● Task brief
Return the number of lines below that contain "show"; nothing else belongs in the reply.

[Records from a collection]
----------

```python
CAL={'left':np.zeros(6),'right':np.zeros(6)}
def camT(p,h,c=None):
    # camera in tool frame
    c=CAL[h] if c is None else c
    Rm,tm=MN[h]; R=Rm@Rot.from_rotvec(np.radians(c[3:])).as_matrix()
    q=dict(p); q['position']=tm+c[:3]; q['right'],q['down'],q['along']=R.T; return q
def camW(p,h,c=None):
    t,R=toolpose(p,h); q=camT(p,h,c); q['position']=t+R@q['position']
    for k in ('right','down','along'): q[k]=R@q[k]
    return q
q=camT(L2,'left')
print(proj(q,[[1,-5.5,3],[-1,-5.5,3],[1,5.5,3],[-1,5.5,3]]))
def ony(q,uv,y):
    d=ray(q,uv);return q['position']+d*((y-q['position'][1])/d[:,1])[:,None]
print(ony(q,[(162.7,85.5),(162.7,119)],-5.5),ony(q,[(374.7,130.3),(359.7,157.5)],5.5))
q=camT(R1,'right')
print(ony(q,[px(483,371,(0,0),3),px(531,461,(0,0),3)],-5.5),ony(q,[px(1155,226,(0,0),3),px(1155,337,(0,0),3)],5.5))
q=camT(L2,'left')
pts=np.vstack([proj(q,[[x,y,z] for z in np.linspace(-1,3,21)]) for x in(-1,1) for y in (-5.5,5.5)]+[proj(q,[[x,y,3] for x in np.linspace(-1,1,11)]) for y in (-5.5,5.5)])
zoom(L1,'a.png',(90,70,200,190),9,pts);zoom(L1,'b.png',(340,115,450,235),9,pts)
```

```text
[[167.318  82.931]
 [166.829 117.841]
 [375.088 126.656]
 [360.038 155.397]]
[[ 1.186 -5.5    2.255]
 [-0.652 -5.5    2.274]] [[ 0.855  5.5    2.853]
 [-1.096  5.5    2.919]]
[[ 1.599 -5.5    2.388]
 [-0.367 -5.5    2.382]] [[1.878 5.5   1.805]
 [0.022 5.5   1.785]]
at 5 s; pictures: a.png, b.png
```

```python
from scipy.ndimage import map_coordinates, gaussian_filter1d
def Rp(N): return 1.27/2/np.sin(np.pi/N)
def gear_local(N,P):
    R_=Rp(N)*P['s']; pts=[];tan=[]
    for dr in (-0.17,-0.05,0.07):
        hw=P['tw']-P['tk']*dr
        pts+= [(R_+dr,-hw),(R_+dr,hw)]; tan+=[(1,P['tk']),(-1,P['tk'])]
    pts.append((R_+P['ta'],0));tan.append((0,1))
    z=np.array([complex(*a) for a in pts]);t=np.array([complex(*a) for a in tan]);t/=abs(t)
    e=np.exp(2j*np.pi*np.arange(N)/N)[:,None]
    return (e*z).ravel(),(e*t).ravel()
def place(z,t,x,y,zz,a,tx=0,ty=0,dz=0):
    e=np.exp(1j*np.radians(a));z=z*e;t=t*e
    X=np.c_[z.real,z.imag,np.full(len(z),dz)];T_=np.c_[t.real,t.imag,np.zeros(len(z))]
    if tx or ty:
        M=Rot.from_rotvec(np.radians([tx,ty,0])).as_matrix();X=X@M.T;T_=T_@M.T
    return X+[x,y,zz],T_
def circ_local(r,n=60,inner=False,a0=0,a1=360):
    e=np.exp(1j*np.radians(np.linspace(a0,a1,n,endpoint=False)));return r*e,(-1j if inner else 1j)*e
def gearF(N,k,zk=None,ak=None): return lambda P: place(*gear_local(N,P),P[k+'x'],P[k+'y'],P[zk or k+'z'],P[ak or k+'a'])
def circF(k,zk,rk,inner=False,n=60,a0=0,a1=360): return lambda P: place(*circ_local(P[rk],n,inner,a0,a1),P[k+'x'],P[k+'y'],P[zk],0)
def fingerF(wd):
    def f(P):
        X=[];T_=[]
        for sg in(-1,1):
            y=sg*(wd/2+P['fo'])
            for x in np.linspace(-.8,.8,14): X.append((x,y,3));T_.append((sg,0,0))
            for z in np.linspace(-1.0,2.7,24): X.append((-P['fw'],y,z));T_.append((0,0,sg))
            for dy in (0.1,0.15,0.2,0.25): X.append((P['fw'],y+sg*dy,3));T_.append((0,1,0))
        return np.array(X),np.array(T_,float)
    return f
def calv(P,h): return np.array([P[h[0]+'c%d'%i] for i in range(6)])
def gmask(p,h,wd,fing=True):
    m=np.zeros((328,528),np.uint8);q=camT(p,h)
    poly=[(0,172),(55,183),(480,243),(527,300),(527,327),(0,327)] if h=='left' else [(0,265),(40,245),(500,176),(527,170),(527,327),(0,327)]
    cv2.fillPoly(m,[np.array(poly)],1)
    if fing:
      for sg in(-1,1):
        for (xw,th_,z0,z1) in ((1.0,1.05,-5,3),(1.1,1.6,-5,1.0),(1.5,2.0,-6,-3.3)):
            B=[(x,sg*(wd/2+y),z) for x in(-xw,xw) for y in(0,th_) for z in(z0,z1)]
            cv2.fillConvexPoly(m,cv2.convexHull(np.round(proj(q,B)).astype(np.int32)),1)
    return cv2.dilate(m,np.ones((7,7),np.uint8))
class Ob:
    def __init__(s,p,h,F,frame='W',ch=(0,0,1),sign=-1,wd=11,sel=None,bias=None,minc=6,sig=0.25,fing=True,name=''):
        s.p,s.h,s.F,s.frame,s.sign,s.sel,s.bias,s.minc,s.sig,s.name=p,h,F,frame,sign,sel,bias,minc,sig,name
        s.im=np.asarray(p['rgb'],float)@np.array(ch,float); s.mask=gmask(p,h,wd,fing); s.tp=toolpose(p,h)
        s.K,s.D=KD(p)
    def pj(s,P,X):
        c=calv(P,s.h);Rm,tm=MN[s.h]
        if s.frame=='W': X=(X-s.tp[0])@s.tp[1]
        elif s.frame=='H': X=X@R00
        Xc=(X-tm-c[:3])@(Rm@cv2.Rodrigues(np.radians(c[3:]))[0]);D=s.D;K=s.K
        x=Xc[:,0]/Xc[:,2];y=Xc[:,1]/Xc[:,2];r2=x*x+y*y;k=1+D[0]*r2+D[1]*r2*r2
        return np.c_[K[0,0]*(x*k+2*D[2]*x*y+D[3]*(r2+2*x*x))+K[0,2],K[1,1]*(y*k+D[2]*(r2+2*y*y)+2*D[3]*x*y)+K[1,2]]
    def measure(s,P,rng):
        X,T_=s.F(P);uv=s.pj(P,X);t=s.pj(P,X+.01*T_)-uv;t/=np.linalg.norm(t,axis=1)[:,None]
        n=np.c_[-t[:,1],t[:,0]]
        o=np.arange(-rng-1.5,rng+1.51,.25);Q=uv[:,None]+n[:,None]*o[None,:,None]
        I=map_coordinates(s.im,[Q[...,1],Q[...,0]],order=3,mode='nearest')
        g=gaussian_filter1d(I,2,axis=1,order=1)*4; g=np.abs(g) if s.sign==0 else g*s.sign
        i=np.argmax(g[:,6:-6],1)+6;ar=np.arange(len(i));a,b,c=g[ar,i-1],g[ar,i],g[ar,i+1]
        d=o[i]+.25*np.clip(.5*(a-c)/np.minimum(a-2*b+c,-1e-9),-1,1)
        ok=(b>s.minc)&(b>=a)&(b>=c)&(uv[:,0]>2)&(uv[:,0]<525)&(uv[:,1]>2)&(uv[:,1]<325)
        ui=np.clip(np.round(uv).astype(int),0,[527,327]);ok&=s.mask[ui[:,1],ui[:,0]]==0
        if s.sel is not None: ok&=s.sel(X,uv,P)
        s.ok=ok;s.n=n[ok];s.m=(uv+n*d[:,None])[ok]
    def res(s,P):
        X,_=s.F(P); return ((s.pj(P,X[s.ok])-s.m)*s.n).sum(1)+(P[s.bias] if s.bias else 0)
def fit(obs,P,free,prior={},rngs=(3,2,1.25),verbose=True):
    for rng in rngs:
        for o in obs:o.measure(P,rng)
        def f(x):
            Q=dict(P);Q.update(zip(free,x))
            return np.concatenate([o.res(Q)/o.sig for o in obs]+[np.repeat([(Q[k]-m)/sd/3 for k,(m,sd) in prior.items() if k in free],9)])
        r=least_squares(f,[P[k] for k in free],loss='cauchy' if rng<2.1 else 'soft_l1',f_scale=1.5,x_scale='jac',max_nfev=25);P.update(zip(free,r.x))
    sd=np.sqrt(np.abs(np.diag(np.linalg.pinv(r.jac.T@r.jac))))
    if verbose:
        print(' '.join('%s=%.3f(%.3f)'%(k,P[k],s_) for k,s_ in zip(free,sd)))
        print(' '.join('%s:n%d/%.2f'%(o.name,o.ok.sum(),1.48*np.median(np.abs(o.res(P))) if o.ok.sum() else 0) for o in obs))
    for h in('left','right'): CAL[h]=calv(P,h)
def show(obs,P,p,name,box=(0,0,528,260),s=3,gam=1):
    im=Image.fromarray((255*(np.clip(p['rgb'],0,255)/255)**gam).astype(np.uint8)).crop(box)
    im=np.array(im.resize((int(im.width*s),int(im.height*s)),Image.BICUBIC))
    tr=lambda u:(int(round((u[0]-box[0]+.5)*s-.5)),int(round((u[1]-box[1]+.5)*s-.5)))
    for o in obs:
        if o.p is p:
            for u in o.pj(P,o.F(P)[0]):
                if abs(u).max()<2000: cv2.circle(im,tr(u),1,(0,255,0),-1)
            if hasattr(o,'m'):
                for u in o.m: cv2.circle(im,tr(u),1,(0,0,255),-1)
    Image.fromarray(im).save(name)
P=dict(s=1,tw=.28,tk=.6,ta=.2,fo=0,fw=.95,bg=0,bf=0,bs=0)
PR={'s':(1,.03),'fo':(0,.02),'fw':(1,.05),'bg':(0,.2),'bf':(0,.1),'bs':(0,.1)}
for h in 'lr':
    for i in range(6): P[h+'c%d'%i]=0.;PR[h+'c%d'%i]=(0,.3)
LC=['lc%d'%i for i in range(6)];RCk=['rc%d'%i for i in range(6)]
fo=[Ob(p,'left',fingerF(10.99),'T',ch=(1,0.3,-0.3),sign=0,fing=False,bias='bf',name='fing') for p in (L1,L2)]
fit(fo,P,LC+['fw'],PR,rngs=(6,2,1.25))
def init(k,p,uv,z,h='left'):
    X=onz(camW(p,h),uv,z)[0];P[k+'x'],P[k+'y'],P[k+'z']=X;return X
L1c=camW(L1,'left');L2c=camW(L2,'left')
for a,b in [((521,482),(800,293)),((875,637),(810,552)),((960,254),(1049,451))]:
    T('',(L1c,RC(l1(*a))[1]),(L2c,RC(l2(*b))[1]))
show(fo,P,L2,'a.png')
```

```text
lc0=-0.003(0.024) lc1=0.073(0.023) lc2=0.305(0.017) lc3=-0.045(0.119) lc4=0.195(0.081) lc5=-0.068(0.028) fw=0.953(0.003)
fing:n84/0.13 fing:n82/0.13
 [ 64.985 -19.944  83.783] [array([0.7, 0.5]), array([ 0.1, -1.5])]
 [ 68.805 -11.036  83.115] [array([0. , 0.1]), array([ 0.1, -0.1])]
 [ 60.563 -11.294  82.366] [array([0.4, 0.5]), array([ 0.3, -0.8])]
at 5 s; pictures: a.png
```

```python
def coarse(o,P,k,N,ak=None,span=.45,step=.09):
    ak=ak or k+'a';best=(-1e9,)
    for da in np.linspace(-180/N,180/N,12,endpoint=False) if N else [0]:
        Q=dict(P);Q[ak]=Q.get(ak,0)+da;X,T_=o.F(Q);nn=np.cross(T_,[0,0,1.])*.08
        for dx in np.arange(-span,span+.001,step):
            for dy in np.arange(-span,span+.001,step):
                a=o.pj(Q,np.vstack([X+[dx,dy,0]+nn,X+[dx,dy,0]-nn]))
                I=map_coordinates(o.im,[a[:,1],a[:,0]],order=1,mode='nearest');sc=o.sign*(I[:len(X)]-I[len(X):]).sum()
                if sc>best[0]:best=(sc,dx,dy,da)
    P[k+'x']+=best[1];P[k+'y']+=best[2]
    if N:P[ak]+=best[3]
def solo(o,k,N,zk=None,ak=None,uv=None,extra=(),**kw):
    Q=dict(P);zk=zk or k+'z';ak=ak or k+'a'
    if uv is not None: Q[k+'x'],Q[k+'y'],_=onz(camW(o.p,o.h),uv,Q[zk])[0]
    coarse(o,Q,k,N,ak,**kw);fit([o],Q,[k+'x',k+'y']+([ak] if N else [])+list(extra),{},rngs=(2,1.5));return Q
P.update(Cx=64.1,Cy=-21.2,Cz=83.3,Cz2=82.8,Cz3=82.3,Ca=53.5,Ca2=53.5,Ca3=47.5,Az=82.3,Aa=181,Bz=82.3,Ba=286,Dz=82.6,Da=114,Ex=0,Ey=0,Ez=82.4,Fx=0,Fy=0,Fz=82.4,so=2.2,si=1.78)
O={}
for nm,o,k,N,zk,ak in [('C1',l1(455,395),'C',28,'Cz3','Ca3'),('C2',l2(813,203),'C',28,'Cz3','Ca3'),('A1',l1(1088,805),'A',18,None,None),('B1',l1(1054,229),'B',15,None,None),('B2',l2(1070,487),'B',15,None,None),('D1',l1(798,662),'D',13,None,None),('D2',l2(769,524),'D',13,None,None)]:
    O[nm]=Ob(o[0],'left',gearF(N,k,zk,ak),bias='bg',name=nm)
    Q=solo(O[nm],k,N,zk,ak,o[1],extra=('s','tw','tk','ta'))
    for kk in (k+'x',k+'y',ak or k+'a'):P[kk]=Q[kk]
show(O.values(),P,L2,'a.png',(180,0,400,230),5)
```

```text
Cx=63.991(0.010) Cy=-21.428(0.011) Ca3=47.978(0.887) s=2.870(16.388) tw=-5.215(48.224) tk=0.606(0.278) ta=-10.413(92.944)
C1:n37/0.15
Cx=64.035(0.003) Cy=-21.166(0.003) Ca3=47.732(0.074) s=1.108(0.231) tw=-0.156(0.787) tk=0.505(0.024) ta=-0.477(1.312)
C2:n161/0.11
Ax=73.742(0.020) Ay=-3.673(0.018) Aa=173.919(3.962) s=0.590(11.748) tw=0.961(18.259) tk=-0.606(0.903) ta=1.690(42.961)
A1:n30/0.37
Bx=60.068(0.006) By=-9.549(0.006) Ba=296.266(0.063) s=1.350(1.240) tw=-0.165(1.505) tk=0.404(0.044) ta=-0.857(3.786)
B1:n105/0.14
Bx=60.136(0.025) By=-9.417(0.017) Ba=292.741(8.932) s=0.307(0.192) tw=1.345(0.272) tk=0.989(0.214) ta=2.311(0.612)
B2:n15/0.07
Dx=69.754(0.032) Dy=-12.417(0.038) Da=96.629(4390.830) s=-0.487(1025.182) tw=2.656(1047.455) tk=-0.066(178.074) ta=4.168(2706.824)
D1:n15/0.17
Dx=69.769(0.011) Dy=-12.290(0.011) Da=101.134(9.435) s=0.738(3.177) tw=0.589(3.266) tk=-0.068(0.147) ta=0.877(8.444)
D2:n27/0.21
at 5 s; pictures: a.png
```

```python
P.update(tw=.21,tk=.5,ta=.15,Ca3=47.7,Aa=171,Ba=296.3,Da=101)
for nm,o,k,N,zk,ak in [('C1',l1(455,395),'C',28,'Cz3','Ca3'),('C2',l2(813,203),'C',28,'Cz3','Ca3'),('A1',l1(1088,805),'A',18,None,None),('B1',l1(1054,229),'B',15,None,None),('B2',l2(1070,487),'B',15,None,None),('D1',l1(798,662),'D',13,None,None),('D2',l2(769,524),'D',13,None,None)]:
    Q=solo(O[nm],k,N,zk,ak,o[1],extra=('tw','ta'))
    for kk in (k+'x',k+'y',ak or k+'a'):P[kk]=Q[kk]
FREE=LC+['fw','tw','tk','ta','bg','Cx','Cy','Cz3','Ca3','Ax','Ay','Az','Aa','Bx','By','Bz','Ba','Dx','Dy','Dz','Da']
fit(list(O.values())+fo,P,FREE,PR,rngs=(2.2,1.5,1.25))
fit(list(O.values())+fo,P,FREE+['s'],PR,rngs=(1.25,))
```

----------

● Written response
3